The behavioral processes of learning and memory are reflected at the cellular level by changes in synaptic plasticity. In simple terms, synapses are not static, but rather subject to rapid modulation in strength and/or structure. Among many mechanisms that may alter synaptic performance, those that affect the probability and/or amount of neurotransmitter release at the active zone (AZ) are widespread in the CNS. Indeed, it is well established that the rate and extent to which the AZ reloads and primes vesicles to fusion competency dictates the rate at which neurons may sustain normal action potential mediated synaptic transmission. Sustained secretion from neuroendocrine cells is also defined by the rate of recruitment, docking, and priming of dense core secretory granules. Remarkably, similar sets of proteins have been identified in neurons and neuroendocrine cells that act to replenish and prime secretory vesicles to fusion competency. Yet, an understanding of the spatio-temporal dynamics, functional inter-relationships, and structural arrangement of these proteins remains poorly understood. Our laboratory applies a multidisciplinary approach towards developing a mechanistic understanding of the molecular pathways that control regulated exocytotic events at synapses and in neuroendocrine cells. Our long-term goal is use the information to identify deficits in the signaling pathways and exocytotic process that underlie specific neurodegenerative disease states and of pathophysiological imbalances in neurohormone secretion.
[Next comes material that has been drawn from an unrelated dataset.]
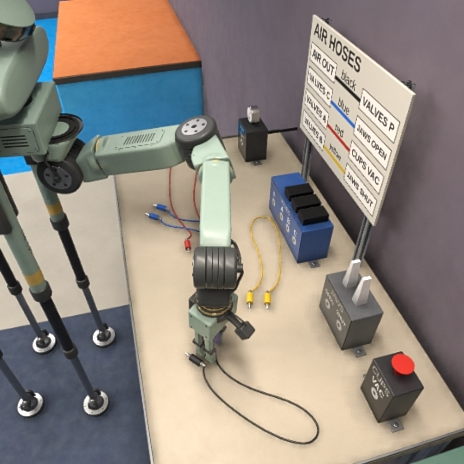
Currently under intense investigation are projects to identify and understand signaling processes that control the formation & disassembly of those molecular complexes that regulate neurotransmitter release. Among the molecular assemblies critically important to neurotransmitter release is the formation of SNARE core complexes composed of a vesicle delimited R-SNARE protein (VAMP) with plasma membrane localized Q-SNARE proteins (SNAP25, & Syntaxin). Controlling the rate or extent of SNARE core complex formation exerts a profound influence on neurotransmitter and neurohormone release. We work on different identifying and defining the spatial and temporal dynamics, as well as mechanism(s) of action, of specific regulators of SNARE complex formation. One of these is a protein termed Tomosyn, which is a soluble R-SNARE protein that when activated reduces formation of fusion competent SNARE core complexes and neurotransmitter release. Additional regulators under investigation include a number of active zone proteins known to strongly influence the probability of vesicle release. We use combinations of state of the art molecular, imaging and electrophysiological methodology to image protein and vesicle mobility in living cells, to quantify the dynamic assembly/dissolution and functional consequences of protein complexes.
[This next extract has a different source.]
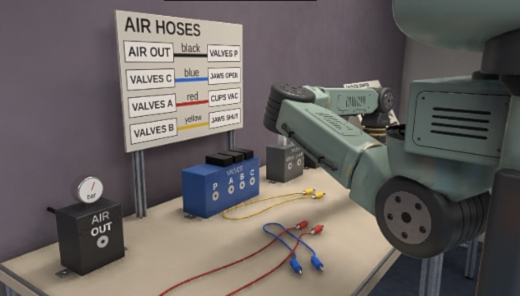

An additional important focus of research in the laboratory centers on understanding regulatory controls on insulin secretion from pancreatic β-cells. Secretion of insulin is essential for the maintenance of glucose homeostasis and for tissue development and growth. Insulin is normally secreted at rates and times appropriate to maintain blood glucose levels within a narrow range. Type-2 diabetes occurs when the ability of β-cells to release insulin is insufficient for proper regulation of glucose and lipid metabolism. This problem is further complicated by an excessive demand for insulin, which may arise, in part, as a result of insulin-resistance of peripheral tissues. Our studies focus on defining the role and regulation of Rab proteins that are involved in glucose induced insulin secretion (GSIS). Among the Rab proteins in β-cells, Rab27A is critically important in regulating the terminal events in GSIS. Yet, to date little is known on regulation of RAb27A, the role of specific effectors (many effectors have been identified), or the specific molecular mechanisms by which Rab27A tunes secretory throughput.